Un film sur l’histoire collective et individuelle, sur le silence, adapté du bouquin éponyme de Laurent Mauvignier, qui va gratter là où les livres d’Histoire ne l’ont pas encore beaucoup fait… Rencontre.

Depardieu et Darroussin dans Des hommes (Photo : David Koskas)

Vous vous intéressiez à cette période de la guerre d’Algérie avant de découvrir le livre Des hommes, de Laurent Mauvignier.

Un peu parce que je m’intéresse à ce genre de choses-là, à l’Histoire, mais pas tant car il n’y rien là-dessus dans mon histoire de famille, vu que je suis Belge. C’est vraiment le livre qui m’a interpellé. Car il proposait un regard différent sur cette période, moins idéologique. Laurent Mauvignier a pris acte que la décolonisation n’était plus un sujet de polémique. Donc il peut parler de la guerre d’Algérie à hauteur humaine.

Ce qui vous a intéressé, c’est les traumas, les secrets, les silences que les soldats ont ramenés ?

Oui bien sûr, mais en même temps, c’est un livre qui fait l’inventaire des souffrances de tout le monde. Les Français, les Algériens, les Harkis, etc. C’est un livre qui ne reste pas que du côté des soldats français. Le livre, donc le film, envisage un peu tout. C’est un film qui parle des souffrances de la guerre en général.

Extrait du film Des hommes (photo : David Koskas)

Comment vous expliquez qu’il y ait si peu de films sur la guerre d’Algérie ?

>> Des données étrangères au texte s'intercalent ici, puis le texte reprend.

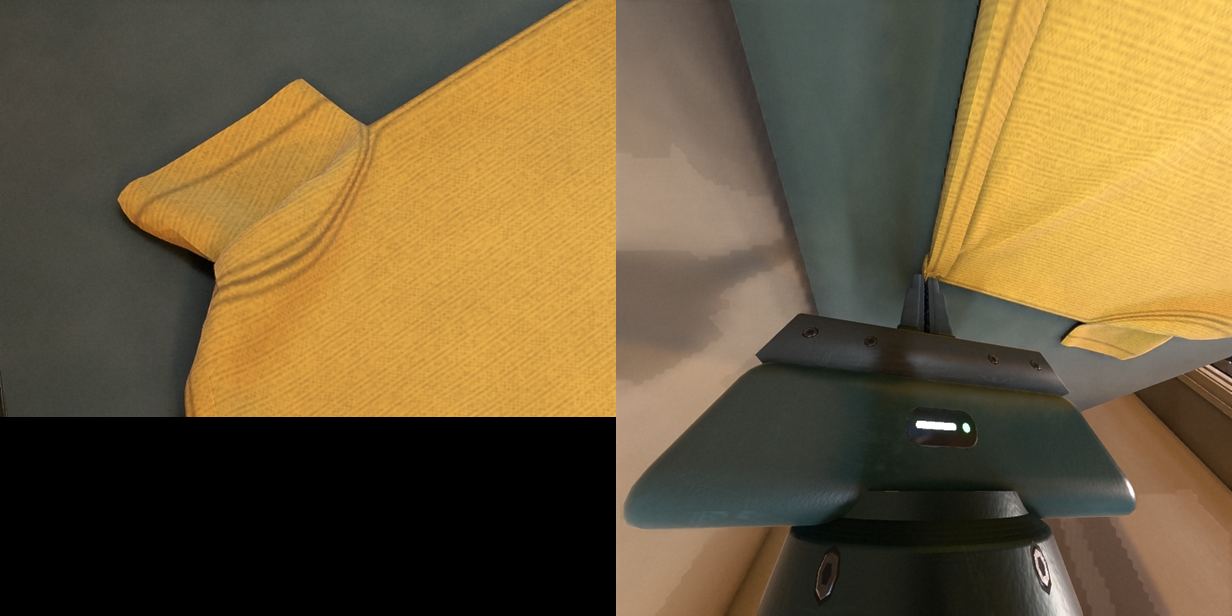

Il y en a en fait plus que ce qu’on pense. Dès la guerre d’Algérie, Godard sort un film. Dans Les Parapluies de Cherbourg, on parle d’un retour d’Algérie, dans Le Boucher de Chabrol, Jean Yanne aussi revient d’Algérie, il y aussi Avoir vingt ans dans les Aurès, et d’autres films comme ça moins connus… L’époque a fait que c’était des films militants, à l’idéologie très marquée. La question politique a été très prégnante, officiellement on ne parlait pas de guerre, mais d’« événements d’Algérie » jusqu’en 1999. Les anciens d’Algérie ont eu le statut d’anciens combattants seulement en 1974, 12 ans après la fin de la guerre. Pendant tout ce temps on était dans le déni de leur souffrance, de leur statut… Donc on n’en parle pas de la même façon quand il y a un déni d’État et de la société, que plus tard en 2020, où cette société se pose des questions ouvertement. Ce que j’ai fait, c’est plus un film sur le silence et le déni que sur la guerre. Plus un film sur les souffrances que sur la guerre à proprement parler.

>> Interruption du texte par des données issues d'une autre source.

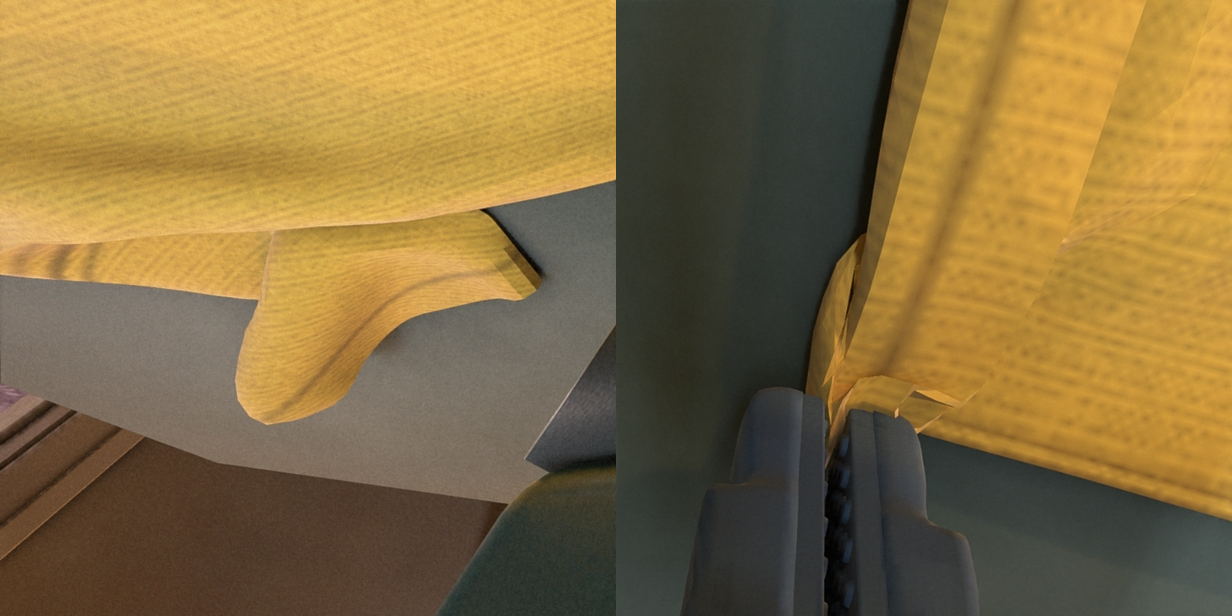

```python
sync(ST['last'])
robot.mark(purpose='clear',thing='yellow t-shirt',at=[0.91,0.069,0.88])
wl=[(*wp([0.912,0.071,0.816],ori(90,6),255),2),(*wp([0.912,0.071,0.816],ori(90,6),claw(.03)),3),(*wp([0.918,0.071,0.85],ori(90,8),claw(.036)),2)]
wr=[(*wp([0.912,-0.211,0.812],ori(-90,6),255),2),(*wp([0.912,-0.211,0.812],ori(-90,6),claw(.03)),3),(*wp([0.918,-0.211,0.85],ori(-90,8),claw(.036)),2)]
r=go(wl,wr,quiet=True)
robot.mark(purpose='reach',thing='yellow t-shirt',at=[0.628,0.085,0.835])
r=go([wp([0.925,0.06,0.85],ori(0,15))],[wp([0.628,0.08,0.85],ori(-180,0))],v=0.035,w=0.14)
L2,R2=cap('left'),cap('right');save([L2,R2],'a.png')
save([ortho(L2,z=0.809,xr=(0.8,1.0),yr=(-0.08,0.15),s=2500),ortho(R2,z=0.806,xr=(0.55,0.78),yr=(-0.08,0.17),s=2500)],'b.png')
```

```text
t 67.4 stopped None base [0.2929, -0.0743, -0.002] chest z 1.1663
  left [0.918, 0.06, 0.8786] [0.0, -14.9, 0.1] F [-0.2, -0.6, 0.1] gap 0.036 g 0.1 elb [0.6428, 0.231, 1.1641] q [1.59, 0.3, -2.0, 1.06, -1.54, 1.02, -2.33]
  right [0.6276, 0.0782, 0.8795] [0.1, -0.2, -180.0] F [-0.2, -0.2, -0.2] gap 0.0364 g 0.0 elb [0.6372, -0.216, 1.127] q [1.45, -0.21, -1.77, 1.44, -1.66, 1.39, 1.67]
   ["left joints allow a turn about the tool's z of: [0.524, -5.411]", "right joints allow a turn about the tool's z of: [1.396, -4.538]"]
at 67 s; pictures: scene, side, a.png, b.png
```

Pourquoi vous avez choisi de tourner dans le Morvan ? Dans le livre ça se passe en Touraine, c’est ça ?

Oui parce que Laurent Mauvignier est de là-bas. Mais finalement la guerre d’Algérie, ça parle de ruralité en général. Elle a été faite par des types qui n’étaient jamais sorti de leur canton. Les 2/3 des appelés sont des gens de la France rurale. C’était la France des années 50, pas de télé, de téléphone dans les villages, y’a encore beaucoup de fermes où on laboure avec les chevaux. Ces jeunes ont quitté une France et quand ils sont revenus, elle avait changé rapidement. Le Morvan, c’est un peu le symbole de ces territoires ruraux. Et puis à l’origine, je voulais tourner l’hiver et avoir de la neige. Je me suis dit que dans le Morvan j’aurais plus de chance d’en avoir que dans le Nord ou en Touraine… Donc on a fait les repérages sous la neige, super, mais finalement on a tourné au printemps. Donc on a oublié la neige, mais y’avait cette idée-là, d’aller chercher le froid.

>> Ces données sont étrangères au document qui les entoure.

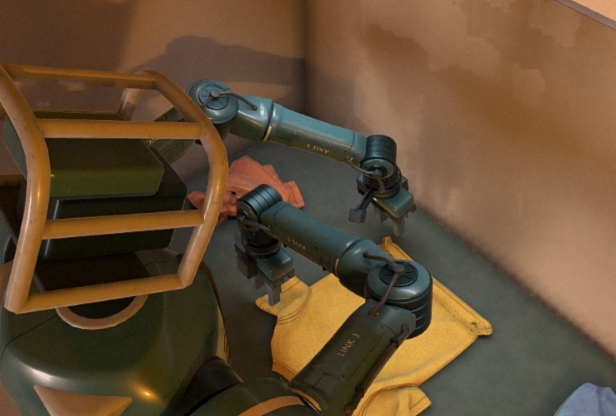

Dans votre cinéma, on est très loin de l’entertainment, vous cherchez à coller au réel. Vous avez d’ailleurs fait des films sur des faits-divers, comme Rapt ou 38 témoins… C’est le rôle du cinéaste pour vous de faire ça, d’être le plus proche possible du réel ?

Plus que coller au réel, je dirais que je colle à la réalité. Je fais pas un cinéma réaliste. Le mien est quand même un peu stylisé, avec de la distance. Je montre des choses qui traversent le monde ou qui l’ont traversé, mais le figuratisme ne m’intéresse pas beaucoup. C’est l’idée de réalité du monde dans lequel on vit qui m’intéresse plus que l’effet. Je ne fais pas de documentaires… Mais vous savez le réalisme peut être très superficiel, je préfère voir dans l’intimité des choses, la profondeur des choses. Le réalisme, ça peut vieillir très vite. J’essaie d’être plus épuré et stylisé que ça.